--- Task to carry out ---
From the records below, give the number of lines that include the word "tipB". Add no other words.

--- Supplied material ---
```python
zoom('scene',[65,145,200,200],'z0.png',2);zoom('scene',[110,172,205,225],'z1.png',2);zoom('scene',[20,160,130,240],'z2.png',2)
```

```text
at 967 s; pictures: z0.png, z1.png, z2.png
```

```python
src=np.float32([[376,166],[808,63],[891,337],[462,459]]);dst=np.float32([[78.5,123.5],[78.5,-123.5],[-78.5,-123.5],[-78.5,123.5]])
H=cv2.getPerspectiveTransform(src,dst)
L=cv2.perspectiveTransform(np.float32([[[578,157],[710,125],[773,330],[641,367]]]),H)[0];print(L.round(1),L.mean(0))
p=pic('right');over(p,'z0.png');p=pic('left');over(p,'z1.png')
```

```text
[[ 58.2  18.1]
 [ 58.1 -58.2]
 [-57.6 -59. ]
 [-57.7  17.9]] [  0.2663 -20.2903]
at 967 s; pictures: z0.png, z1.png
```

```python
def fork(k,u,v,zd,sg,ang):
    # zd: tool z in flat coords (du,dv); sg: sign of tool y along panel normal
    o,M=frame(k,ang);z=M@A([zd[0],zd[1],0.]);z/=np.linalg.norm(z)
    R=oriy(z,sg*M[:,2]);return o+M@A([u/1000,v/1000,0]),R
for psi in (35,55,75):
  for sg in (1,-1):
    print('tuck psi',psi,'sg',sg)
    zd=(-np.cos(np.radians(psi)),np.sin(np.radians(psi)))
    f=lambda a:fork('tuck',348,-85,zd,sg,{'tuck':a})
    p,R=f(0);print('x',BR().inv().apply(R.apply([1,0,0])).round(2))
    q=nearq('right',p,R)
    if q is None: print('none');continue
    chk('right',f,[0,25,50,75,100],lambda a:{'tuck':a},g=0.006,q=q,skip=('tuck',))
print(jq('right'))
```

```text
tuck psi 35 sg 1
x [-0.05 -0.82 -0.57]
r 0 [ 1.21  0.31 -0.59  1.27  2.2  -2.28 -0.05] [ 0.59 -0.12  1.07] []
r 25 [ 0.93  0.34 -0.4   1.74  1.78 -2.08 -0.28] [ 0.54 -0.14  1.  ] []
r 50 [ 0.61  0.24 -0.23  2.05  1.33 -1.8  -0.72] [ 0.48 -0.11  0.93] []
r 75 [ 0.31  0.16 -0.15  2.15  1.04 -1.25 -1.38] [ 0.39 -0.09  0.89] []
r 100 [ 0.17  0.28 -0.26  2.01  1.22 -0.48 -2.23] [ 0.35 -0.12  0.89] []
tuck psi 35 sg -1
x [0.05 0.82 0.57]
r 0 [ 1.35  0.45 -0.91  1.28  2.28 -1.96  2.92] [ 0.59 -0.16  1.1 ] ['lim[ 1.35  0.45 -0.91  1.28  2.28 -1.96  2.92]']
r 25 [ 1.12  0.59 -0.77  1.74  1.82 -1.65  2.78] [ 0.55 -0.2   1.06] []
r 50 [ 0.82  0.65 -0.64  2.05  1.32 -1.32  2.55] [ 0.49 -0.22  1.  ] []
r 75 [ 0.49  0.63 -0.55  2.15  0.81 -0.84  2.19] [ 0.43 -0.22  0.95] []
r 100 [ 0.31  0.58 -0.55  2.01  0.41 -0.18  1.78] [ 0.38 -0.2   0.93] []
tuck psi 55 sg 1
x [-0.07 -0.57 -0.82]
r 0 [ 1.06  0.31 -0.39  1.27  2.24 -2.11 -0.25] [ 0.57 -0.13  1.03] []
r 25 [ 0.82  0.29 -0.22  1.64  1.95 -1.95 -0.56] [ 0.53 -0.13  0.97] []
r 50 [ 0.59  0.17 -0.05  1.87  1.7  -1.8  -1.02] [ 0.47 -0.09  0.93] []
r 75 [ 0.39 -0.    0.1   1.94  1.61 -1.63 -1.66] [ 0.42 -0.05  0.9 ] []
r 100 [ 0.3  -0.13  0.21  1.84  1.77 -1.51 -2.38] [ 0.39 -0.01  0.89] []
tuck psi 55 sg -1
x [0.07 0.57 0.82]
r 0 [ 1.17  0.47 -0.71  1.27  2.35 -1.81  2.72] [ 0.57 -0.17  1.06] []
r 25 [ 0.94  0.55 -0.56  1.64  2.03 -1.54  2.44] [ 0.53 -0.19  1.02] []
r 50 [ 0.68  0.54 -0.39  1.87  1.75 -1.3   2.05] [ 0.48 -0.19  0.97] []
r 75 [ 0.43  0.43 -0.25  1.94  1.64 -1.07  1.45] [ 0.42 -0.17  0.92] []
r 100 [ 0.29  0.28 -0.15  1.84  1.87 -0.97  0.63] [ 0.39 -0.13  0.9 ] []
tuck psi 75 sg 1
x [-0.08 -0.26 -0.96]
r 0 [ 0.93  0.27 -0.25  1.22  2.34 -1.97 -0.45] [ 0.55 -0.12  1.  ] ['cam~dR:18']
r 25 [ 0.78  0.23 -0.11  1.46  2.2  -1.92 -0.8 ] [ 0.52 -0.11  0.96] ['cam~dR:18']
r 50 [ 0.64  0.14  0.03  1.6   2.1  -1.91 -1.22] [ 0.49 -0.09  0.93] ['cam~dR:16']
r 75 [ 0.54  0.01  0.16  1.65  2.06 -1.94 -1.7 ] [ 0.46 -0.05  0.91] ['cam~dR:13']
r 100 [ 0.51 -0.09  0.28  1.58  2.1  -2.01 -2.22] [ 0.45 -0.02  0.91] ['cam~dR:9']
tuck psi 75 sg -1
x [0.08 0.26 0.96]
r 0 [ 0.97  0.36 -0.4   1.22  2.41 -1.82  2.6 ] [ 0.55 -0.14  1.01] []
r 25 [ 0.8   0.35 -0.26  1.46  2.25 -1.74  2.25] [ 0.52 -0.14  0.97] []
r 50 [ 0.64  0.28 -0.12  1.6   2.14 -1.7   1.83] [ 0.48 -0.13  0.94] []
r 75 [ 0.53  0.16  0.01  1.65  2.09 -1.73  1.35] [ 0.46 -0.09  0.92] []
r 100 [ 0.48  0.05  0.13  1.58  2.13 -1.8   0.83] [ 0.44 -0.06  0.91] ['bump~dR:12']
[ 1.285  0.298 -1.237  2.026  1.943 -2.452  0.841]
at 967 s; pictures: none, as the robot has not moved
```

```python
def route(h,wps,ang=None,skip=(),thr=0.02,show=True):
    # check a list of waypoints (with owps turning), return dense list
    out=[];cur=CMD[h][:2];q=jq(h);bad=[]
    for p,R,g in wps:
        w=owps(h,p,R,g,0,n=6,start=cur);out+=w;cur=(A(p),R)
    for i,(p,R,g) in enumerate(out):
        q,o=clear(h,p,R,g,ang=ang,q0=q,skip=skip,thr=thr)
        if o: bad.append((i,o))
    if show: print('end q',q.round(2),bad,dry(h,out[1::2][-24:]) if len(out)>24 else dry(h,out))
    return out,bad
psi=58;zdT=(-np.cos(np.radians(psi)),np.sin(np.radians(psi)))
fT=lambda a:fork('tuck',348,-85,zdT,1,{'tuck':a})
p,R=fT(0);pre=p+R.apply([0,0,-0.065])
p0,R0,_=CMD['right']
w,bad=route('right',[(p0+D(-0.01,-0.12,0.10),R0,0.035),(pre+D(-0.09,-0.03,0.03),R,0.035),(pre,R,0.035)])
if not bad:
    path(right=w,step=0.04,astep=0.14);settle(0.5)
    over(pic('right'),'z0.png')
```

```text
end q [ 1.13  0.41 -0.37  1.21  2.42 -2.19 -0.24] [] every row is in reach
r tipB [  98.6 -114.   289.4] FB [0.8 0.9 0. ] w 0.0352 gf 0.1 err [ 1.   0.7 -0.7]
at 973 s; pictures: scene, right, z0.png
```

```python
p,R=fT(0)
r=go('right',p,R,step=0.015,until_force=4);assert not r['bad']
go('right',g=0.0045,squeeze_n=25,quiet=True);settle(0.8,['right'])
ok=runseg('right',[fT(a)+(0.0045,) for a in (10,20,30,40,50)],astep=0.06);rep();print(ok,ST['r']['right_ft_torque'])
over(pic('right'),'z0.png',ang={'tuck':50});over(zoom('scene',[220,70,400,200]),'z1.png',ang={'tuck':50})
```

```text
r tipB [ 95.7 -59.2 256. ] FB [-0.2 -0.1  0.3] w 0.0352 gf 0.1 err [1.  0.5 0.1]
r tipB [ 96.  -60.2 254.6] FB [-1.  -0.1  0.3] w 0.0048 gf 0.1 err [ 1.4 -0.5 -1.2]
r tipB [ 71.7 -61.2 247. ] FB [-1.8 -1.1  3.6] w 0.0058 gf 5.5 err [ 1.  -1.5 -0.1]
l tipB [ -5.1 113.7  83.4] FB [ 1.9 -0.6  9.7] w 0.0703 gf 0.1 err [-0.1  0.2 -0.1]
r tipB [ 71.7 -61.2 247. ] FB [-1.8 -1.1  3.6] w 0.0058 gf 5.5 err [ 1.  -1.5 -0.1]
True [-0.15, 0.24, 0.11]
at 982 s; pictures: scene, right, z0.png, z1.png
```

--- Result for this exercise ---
6